ELIZABETHTOWN - Why do we have to be the bad guys?
That was the question that county representatives asked during the monthly meeting of the Intercounty Legislative Committee of the Adirondacks, held at the Essex County government center Feb. 17.
The comments were made during a presentation on the budget and state issues by NYSAClegislative coordinator Kathryn Vescio.
"There's been discussion that there is a way to opt out of the two-percent tax levy increase, but if anyone were to do that, they would be pinned as the bad guy," George Canon, Newcomb town supervisor, said to the assembled town supervisors and county administrators.
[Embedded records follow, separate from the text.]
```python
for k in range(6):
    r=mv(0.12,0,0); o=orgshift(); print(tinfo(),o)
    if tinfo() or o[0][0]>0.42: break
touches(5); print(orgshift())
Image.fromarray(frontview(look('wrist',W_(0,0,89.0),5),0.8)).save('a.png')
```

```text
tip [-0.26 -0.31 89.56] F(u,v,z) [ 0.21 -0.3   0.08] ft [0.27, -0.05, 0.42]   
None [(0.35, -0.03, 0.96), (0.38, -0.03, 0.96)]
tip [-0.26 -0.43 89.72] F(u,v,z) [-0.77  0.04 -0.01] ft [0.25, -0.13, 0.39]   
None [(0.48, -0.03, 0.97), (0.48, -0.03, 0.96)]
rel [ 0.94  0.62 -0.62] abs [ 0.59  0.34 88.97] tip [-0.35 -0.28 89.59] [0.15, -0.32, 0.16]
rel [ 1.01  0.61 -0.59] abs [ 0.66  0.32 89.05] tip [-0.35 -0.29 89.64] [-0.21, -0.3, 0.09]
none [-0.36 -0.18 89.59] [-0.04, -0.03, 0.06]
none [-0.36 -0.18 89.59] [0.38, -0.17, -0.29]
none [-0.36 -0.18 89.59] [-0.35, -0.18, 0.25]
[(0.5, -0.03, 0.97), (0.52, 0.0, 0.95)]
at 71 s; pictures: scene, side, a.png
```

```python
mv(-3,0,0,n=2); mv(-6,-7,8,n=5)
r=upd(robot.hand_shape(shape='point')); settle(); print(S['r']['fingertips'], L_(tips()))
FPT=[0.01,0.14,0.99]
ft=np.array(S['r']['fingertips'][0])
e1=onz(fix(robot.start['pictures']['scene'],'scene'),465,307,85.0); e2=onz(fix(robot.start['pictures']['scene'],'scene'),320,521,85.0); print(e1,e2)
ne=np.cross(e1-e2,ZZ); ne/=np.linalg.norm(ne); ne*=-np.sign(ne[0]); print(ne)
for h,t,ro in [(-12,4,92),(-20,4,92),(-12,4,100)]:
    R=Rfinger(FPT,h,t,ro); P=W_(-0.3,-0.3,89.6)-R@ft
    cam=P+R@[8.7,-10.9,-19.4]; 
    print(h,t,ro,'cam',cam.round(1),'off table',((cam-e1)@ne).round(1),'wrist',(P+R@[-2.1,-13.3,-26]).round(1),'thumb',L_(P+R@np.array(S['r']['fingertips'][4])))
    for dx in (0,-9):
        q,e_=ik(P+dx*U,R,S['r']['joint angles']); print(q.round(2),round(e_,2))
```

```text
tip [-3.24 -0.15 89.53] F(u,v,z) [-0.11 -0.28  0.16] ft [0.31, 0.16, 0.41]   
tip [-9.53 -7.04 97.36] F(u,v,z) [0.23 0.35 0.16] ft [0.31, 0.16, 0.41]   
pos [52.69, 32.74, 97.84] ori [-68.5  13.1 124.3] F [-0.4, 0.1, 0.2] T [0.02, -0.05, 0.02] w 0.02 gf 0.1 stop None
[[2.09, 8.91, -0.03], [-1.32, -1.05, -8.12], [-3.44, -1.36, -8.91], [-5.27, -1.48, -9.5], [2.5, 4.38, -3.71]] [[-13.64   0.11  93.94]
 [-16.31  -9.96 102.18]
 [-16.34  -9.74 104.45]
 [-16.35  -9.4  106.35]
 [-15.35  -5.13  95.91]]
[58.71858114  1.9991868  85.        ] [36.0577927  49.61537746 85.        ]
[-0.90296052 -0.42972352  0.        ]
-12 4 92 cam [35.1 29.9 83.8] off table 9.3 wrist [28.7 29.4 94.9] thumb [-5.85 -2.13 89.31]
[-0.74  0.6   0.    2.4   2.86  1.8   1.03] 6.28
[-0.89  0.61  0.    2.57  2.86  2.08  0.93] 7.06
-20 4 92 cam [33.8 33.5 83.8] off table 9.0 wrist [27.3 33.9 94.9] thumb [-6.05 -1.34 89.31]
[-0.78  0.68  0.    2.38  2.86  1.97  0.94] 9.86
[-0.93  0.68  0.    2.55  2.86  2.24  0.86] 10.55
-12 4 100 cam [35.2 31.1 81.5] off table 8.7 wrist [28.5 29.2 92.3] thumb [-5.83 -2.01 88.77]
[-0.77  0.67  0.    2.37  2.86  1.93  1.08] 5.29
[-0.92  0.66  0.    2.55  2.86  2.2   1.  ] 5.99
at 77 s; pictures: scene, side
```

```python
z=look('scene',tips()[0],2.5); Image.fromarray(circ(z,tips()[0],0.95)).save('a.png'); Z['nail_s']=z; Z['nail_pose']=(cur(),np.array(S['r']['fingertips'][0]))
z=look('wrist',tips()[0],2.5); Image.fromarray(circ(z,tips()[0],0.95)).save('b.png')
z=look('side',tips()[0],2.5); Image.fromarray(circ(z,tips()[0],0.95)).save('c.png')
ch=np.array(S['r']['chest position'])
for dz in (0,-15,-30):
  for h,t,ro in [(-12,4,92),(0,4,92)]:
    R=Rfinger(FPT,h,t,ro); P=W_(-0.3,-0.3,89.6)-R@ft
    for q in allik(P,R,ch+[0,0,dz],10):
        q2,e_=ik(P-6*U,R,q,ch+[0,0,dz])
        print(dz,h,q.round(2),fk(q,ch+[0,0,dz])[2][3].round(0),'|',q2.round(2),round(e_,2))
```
"The state has made it so easy for them to come out looking like the hero," Dan Stec, chairman of the Warren County Board of Supervisors and Queensbury supervisor, said. "A county needs only a two-thirds vote to opt out of the cap in order to save an office of the aging or other vital, non-mandated program, which would be easy to get in order to save something like that. Then the state rides in and says we gave them a way to keep taxes down, but your local officials dropped the ball."
Stec said that the real problem lies in changing programs, not changing where the money comes from.
"Unless you fundamentally change programs, then you are just changing where the spending is coming from," said Stec. "Just pushing it from property taxes to income taxes is not going to help the taxpayer."
Essex County Board chairman and Jay town supervisor Randy Douglas agreed.
"We have programs that have received cuts and we are going to have to figure out how to make up that difference," Douglas said. "Right now, without changing anything and without the money that we are losing from the state, we are looking at a way more than two-percent increase in our tax levy."
Members of the committee brought up the need for state mandate reform, stating that the state would need to change programs in order for county and local governments to comply with new standards.
"When you look at the mandate relief committee, it's not a group that you would put together just for the sake of getting something done,"Bill Farber, chairman of the Hamilton County Board of Supervisors, said. "It's a group that you put together to vete issues and to try and find out where there is room to make changes and where there isn't.
"We don't want to cap taxes, we want to cut them," Farber continued. "What you need is the mandate relief to accompany that."
Other supervisors asked why other taxes were not looking to be capped.
"With the increase on fuel, we are starting to have hardships in the North Country not only with gas but with fuel oil," Samuel Trombley, a member of the Clinton County legislature, said. "Why are we not talking about a fuel tax cap?"
Vescio told those at the meeting that this was the time to let their voices be heard.
"This is the chance to put all of the ideas out on the table," vescio said. "We are trying to bring a strong voice to the mandate relief council. Property tax relief cannot happen without mandate reform, so please keep the ideas coming."